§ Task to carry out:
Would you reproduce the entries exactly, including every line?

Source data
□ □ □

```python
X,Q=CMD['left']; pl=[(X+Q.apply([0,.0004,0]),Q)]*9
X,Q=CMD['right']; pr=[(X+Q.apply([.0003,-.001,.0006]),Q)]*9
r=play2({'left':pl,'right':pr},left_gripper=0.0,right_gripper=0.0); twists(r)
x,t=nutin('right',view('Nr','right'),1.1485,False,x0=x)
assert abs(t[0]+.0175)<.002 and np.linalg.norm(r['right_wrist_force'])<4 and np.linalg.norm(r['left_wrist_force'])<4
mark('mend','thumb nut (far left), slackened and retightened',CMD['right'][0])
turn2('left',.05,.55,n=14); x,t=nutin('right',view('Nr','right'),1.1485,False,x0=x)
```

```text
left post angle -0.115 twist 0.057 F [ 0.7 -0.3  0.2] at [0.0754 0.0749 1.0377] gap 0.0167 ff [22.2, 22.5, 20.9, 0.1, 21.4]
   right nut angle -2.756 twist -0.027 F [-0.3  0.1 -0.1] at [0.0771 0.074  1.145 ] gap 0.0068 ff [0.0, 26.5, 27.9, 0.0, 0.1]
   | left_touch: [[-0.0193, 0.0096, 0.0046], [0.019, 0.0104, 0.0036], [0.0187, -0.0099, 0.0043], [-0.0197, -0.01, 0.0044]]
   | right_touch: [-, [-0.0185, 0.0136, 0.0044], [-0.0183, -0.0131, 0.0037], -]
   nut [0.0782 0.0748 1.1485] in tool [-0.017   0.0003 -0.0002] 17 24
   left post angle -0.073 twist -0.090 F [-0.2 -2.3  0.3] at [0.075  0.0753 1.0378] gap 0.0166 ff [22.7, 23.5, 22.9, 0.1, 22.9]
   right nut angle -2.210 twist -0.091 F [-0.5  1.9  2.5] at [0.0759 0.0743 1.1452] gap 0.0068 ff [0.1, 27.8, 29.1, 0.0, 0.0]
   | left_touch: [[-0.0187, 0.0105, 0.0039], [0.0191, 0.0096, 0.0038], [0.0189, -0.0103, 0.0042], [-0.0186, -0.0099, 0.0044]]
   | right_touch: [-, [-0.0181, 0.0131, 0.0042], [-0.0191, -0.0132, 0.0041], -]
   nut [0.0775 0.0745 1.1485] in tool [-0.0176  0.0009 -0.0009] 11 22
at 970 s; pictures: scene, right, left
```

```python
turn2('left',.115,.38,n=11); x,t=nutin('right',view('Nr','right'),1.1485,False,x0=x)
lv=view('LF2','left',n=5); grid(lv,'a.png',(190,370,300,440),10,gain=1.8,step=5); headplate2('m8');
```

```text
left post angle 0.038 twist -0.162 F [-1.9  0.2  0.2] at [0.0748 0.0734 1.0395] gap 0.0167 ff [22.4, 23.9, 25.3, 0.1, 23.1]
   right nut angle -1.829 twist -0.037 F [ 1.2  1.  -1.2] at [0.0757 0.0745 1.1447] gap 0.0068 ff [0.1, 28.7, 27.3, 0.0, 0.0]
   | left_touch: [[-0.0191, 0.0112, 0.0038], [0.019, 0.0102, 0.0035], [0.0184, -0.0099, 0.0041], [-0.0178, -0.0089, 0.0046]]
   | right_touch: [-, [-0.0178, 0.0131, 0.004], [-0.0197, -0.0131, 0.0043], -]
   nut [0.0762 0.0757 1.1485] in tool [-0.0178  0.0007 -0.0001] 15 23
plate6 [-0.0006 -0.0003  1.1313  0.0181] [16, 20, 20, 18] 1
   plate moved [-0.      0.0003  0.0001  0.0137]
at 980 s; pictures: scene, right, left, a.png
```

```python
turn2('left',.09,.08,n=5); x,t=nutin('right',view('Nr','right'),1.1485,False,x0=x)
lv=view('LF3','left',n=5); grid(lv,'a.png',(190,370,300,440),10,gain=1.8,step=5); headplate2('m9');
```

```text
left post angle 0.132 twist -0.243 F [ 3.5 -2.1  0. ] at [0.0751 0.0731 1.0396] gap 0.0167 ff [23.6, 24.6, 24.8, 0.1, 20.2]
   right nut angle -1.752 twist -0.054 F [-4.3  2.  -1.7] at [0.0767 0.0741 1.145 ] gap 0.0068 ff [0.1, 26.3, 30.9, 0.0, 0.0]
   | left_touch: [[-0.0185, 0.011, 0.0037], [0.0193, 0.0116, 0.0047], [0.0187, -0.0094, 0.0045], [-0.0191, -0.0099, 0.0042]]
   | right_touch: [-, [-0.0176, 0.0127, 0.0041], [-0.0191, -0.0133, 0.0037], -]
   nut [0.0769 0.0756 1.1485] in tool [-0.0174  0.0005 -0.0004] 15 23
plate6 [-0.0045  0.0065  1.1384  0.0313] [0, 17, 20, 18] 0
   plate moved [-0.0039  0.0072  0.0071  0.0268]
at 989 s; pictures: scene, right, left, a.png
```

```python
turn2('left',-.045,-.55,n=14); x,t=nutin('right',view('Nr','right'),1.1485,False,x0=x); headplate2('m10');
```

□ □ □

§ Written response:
```python
X,Q=CMD['left']; pl=[(X+Q.apply([0,.0004,0]),Q)]*9
X,Q=CMD['right']; pr=[(X+Q.apply([.0003,-.001,.0006]),Q)]*9
r=play2({'left':pl,'right':pr},left_gripper=0.0,right_gripper=0.0); twists(r)
x,t=nutin('right',view('Nr','right'),1.1485,False,x0=x)
assert abs(t[0]+.0175)<.002 and np.linalg.norm(r['right_wrist_force'])<4 and np.linalg.norm(r['left_wrist_force'])<4
mark('mend','thumb nut (far left), slackened and retightened',CMD['right'][0])
turn2('left',.05,.55,n=14); x,t=nutin('right',view('Nr','right'),1.1485,False,x0=x)
```

```text
left post angle -0.115 twist 0.057 F [ 0.7 -0.3  0.2] at [0.0754 0.0749 1.0377] gap 0.0167 ff [22.2, 22.5, 20.9, 0.1, 21.4]
   right nut angle -2.756 twist -0.027 F [-0.3  0.1 -0.1] at [0.0771 0.074  1.145 ] gap 0.0068 ff [0.0, 26.5, 27.9, 0.0, 0.1]
   | left_touch: [[-0.0193, 0.0096, 0.0046], [0.019, 0.0104, 0.0036], [0.0187, -0.0099, 0.0043], [-0.0197, -0.01, 0.0044]]
   | right_touch: [-, [-0.0185, 0.0136, 0.0044], [-0.0183, -0.0131, 0.0037], -]
   nut [0.0782 0.0748 1.1485] in tool [-0.017   0.0003 -0.0002] 17 24
   left post angle -0.073 twist -0.090 F [-0.2 -2.3  0.3] at [0.075  0.0753 1.0378] gap 0.0166 ff [22.7, 23.5, 22.9, 0.1, 22.9]
   right nut angle -2.210 twist -0.091 F [-0.5  1.9  2.5] at [0.0759 0.0743 1.1452] gap 0.0068 ff [0.1, 27.8, 29.1, 0.0, 0.0]
   | left_touch: [[-0.0187, 0.0105, 0.0039], [0.0191, 0.0096, 0.0038], [0.0189, -0.0103, 0.0042], [-0.0186, -0.0099, 0.0044]]
   | right_touch: [-, [-0.0181, 0.0131, 0.0042], [-0.0191, -0.0132, 0.0041], -]
   nut [0.0775 0.0745 1.1485] in tool [-0.0176  0.0009 -0.0009] 11 22
at 970 s; pictures: scene, right, left
```

```python
turn2('left',.115,.38,n=11); x,t=nutin('right',view('Nr','right'),1.1485,False,x0=x)
lv=view('LF2','left',n=5); grid(lv,'a.png',(190,370,300,440),10,gain=1.8,step=5); headplate2('m8');
```

```text
left post angle 0.038 twist -0.162 F [-1.9  0.2  0.2] at [0.0748 0.0734 1.0395] gap 0.0167 ff [22.4, 23.9, 25.3, 0.1, 23.1]
   right nut angle -1.829 twist -0.037 F [ 1.2  1.  -1.2] at [0.0757 0.0745 1.1447] gap 0.0068 ff [0.1, 28.7, 27.3, 0.0, 0.0]
   | left_touch: [[-0.0191, 0.0112, 0.0038], [0.019, 0.0102, 0.0035], [0.0184, -0.0099, 0.0041], [-0.0178, -0.0089, 0.0046]]
   | right_touch: [-, [-0.0178, 0.0131, 0.004], [-0.0197, -0.0131, 0.0043], -]
   nut [0.0762 0.0757 1.1485] in tool [-0.0178  0.0007 -0.0001] 15 23
plate6 [-0.0006 -0.0003  1.1313  0.0181] [16, 20, 20, 18] 1
   plate moved [-0.      0.0003  0.0001  0.0137]
at 980 s; pictures: scene, right, left, a.png
```

```python
turn2('left',.09,.08,n=5); x,t=nutin('right',view('Nr','right'),1.1485,False,x0=x)
lv=view('LF3','left',n=5); grid(lv,'a.png',(190,370,300,440),10,gain=1.8,step=5); headplate2('m9');
```

```text
left post angle 0.132 twist -0.243 F [ 3.5 -2.1  0. ] at [0.0751 0.0731 1.0396] gap 0.0167 ff [23.6, 24.6, 24.8, 0.1, 20.2]
   right nut angle -1.752 twist -0.054 F [-4.3  2.  -1.7] at [0.0767 0.0741 1.145 ] gap 0.0068 ff [0.1, 26.3, 30.9, 0.0, 0.0]
   | left_touch: [[-0.0185, 0.011, 0.0037], [0.0193, 0.0116, 0.0047], [0.0187, -0.0094, 0.0045], [-0.0191, -0.0099, 0.0042]]
   | right_touch: [-, [-0.0176, 0.0127, 0.0041], [-0.0191, -0.0133, 0.0037], -]
   nut [0.0769 0.0756 1.1485] in tool [-0.0174  0.0005 -0.0004] 15 23
plate6 [-0.0045  0.0065  1.1384  0.0313] [0, 17, 20, 18] 0
   plate moved [-0.0039  0.0072  0.0071  0.0268]
at 989 s; pictures: scene, right, left, a.png
```

```python
turn2('left',-.045,-.55,n=14); x,t=nutin('right',view('Nr','right'),1.1485,False,x0=x); headplate2('m10');
```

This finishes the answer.